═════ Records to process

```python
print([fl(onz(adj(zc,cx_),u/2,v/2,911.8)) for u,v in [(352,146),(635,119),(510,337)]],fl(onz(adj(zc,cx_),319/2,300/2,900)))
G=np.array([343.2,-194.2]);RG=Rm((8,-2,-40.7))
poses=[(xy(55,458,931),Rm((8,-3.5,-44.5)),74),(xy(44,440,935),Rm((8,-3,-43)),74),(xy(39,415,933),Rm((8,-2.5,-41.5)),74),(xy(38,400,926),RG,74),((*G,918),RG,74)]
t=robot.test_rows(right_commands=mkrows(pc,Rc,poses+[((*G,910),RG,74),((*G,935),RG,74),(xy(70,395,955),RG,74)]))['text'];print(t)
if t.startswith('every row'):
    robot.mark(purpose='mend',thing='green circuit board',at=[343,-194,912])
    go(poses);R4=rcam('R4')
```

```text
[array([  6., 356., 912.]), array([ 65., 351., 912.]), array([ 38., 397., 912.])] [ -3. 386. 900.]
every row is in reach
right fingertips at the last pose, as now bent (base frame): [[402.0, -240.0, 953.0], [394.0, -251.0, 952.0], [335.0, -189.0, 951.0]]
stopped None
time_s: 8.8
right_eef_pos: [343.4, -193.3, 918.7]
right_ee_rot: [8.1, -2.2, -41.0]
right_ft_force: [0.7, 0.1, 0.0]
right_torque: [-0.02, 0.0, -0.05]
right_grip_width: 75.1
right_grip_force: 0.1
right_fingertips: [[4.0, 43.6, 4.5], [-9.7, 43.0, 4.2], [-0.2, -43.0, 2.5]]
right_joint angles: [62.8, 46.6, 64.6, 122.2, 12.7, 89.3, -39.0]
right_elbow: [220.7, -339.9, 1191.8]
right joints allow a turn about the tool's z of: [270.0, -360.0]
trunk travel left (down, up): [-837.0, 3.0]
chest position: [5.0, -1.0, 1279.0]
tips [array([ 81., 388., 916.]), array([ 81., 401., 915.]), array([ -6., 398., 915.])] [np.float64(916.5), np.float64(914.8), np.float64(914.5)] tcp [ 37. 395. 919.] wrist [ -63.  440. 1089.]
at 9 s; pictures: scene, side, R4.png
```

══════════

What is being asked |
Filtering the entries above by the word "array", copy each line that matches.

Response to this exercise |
G=np.array([343.2,-194.2]);RG=Rm((8,-2,-40.7))
[array([  6., 356., 912.]), array([ 65., 351., 912.]), array([ 38., 397., 912.])] [ -3. 386. 900.]
tips [array([ 81., 388., 916.]), array([ 81., 401., 915.]), array([ -6., 398., 915.])] [np.float64(916.5), np.float64(914.8), np.float64(914.5)] tcp [ 37. 395. 919.] wrist [ -63.  440. 1089.]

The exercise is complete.